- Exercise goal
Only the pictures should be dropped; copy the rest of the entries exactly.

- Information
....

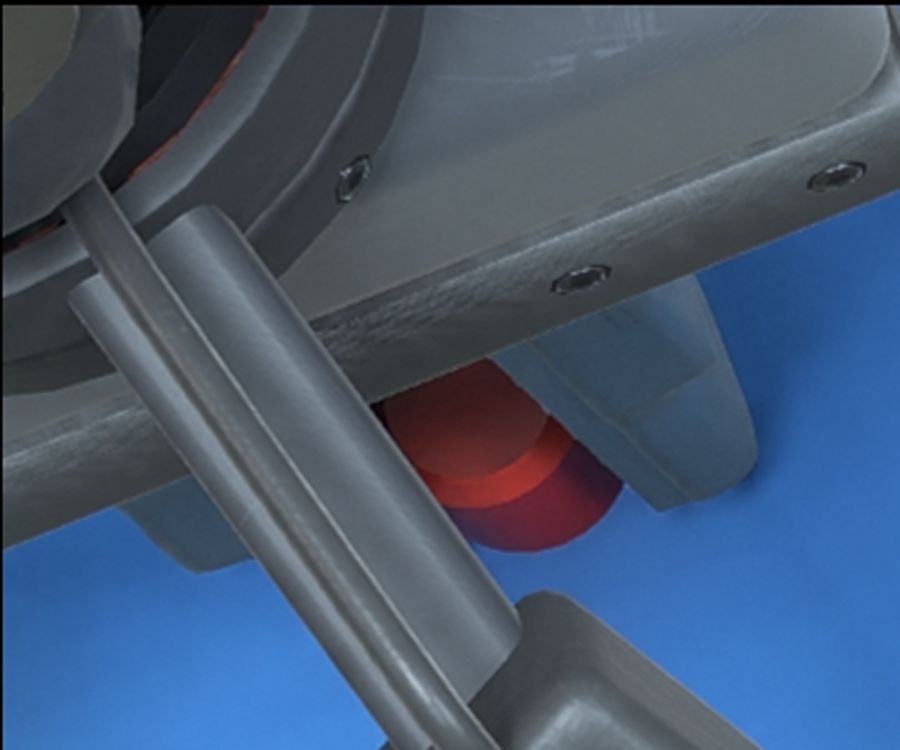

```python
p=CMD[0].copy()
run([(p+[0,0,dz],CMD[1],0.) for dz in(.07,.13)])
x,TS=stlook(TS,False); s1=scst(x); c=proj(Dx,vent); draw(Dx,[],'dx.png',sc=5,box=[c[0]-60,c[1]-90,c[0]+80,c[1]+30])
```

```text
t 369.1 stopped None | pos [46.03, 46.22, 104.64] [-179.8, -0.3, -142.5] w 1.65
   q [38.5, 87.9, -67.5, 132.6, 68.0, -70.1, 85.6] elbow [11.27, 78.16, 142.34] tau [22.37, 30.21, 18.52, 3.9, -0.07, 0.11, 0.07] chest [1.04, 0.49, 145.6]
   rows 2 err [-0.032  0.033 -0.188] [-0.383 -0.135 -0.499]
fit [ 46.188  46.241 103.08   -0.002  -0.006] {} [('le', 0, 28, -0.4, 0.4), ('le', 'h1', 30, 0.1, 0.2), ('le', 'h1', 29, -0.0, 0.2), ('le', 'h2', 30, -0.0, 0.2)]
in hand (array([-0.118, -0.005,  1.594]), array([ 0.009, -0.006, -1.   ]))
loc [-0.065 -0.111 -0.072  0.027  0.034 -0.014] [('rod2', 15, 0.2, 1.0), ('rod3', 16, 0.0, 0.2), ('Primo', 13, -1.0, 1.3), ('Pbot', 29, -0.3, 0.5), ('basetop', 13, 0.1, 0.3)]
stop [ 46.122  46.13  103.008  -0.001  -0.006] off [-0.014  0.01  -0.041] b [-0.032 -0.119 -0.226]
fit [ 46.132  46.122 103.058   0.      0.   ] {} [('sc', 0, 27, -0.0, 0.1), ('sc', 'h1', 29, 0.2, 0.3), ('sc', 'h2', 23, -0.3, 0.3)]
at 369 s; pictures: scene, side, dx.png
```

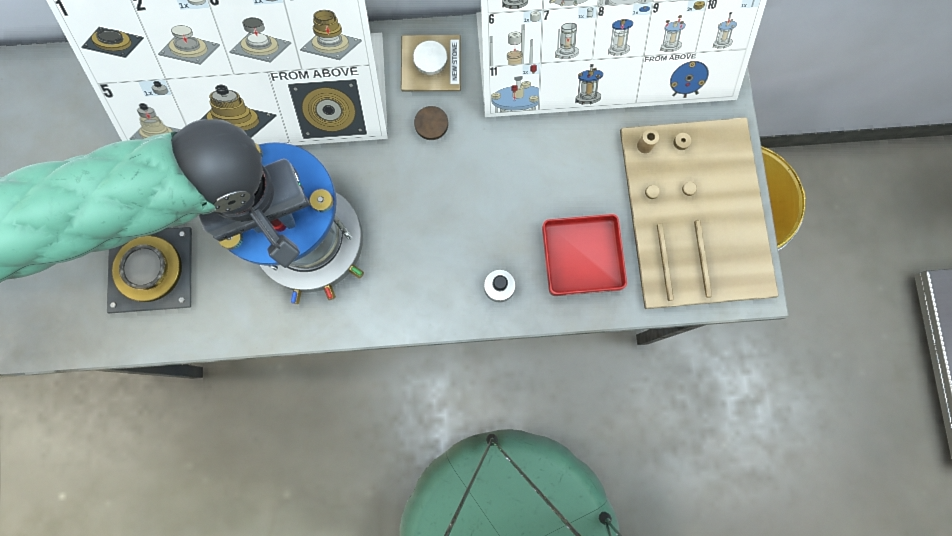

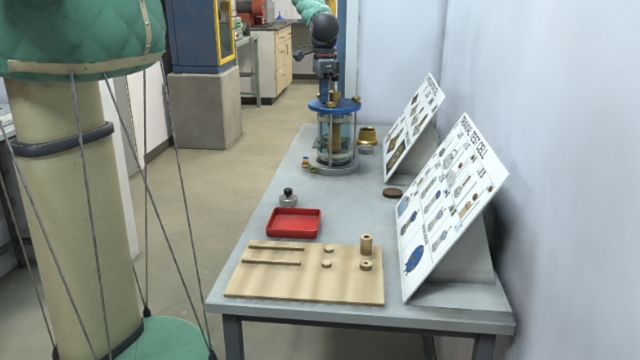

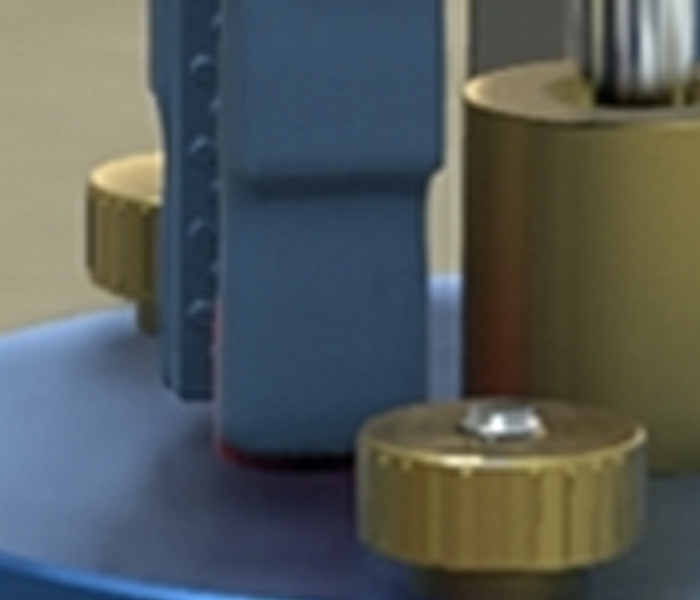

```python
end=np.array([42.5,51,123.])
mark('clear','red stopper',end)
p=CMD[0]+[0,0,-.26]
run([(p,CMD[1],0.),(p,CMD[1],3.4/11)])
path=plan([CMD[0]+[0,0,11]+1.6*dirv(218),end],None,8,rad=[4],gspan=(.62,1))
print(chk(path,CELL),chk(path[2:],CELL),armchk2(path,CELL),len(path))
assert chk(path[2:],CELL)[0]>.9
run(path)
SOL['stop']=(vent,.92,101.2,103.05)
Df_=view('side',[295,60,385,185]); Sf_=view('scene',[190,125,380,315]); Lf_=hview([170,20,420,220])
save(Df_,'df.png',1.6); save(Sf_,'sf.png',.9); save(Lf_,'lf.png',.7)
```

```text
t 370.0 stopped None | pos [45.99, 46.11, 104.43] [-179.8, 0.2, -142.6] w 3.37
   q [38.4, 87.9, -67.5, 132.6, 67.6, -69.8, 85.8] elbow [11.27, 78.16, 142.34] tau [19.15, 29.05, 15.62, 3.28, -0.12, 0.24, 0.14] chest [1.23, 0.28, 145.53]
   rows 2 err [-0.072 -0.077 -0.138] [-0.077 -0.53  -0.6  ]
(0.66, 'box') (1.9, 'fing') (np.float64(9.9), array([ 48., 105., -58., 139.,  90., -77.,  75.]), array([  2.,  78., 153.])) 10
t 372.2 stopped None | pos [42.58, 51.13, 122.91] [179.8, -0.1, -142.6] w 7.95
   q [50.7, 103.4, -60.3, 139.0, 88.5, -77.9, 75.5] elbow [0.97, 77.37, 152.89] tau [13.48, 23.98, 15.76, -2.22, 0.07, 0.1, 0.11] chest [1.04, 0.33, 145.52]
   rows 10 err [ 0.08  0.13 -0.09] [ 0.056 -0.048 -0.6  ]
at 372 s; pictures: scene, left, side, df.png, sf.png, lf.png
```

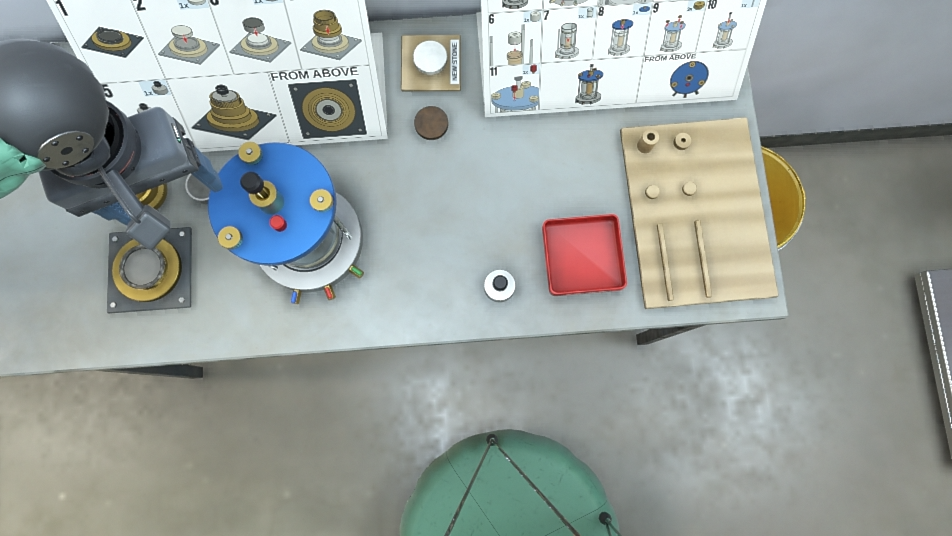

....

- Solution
```python
p=CMD[0].copy()
run([(p+[0,0,dz],CMD[1],0.) for dz in(.07,.13)])
x,TS=stlook(TS,False); s1=scst(x); c=proj(Dx,vent); draw(Dx,[],'dx.png',sc=5,box=[c[0]-60,c[1]-90,c[0]+80,c[1]+30])
```

```text
t 369.1 stopped None | pos [46.03, 46.22, 104.64] [-179.8, -0.3, -142.5] w 1.65
   q [38.5, 87.9, -67.5, 132.6, 68.0, -70.1, 85.6] elbow [11.27, 78.16, 142.34] tau [22.37, 30.21, 18.52, 3.9, -0.07, 0.11, 0.07] chest [1.04, 0.49, 145.6]
   rows 2 err [-0.032  0.033 -0.188] [-0.383 -0.135 -0.499]
fit [ 46.188  46.241 103.08   -0.002  -0.006] {} [('le', 0, 28, -0.4, 0.4), ('le', 'h1', 30, 0.1, 0.2), ('le', 'h1', 29, -0.0, 0.2), ('le', 'h2', 30, -0.0, 0.2)]
in hand (array([-0.118, -0.005,  1.594]), array([ 0.009, -0.006, -1.   ]))
loc [-0.065 -0.111 -0.072  0.027  0.034 -0.014] [('rod2', 15, 0.2, 1.0), ('rod3', 16, 0.0, 0.2), ('Primo', 13, -1.0, 1.3), ('Pbot', 29, -0.3, 0.5), ('basetop', 13, 0.1, 0.3)]
stop [ 46.122  46.13  103.008  -0.001  -0.006] off [-0.014  0.01  -0.041] b [-0.032 -0.119 -0.226]
fit [ 46.132  46.122 103.058   0.      0.   ] {} [('sc', 0, 27, -0.0, 0.1), ('sc', 'h1', 29, 0.2, 0.3), ('sc', 'h2', 23, -0.3, 0.3)]
at 369 s; pictures: scene, side, dx.png
```




```python
end=np.array([42.5,51,123.])
mark('clear','red stopper',end)
p=CMD[0]+[0,0,-.26]
run([(p,CMD[1],0.),(p,CMD[1],3.4/11)])
path=plan([CMD[0]+[0,0,11]+1.6*dirv(218),end],None,8,rad=[4],gspan=(.62,1))
print(chk(path,CELL),chk(path[2:],CELL),armchk2(path,CELL),len(path))
assert chk(path[2:],CELL)[0]>.9
run(path)
SOL['stop']=(vent,.92,101.2,103.05)
Df_=view('side',[295,60,385,185]); Sf_=view('scene',[190,125,380,315]); Lf_=hview([170,20,420,220])
save(Df_,'df.png',1.6); save(Sf_,'sf.png',.9); save(Lf_,'lf.png',.7)
```

```text
t 370.0 stopped None | pos [45.99, 46.11, 104.43] [-179.8, 0.2, -142.6] w 3.37
   q [38.4, 87.9, -67.5, 132.6, 67.6, -69.8, 85.8] elbow [11.27, 78.16, 142.34] tau [19.15, 29.05, 15.62, 3.28, -0.12, 0.24, 0.14] chest [1.23, 0.28, 145.53]
   rows 2 err [-0.072 -0.077 -0.138] [-0.077 -0.53  -0.6  ]
(0.66, 'box') (1.9, 'fing') (np.float64(9.9), array([ 48., 105., -58., 139.,  90., -77.,  75.]), array([  2.,  78., 153.])) 10
t 372.2 stopped None | pos [42.58, 51.13, 122.91] [179.8, -0.1, -142.6] w 7.95
   q [50.7, 103.4, -60.3, 139.0, 88.5, -77.9, 75.5] elbow [0.97, 77.37, 152.89] tau [13.48, 23.98, 15.76, -2.22, 0.07, 0.1, 0.11] chest [1.04, 0.33, 145.52]
   rows 10 err [ 0.08  0.13 -0.09] [ 0.056 -0.048 -0.6  ]
at 372 s; pictures: scene, left, side, df.png, sf.png, lf.png
```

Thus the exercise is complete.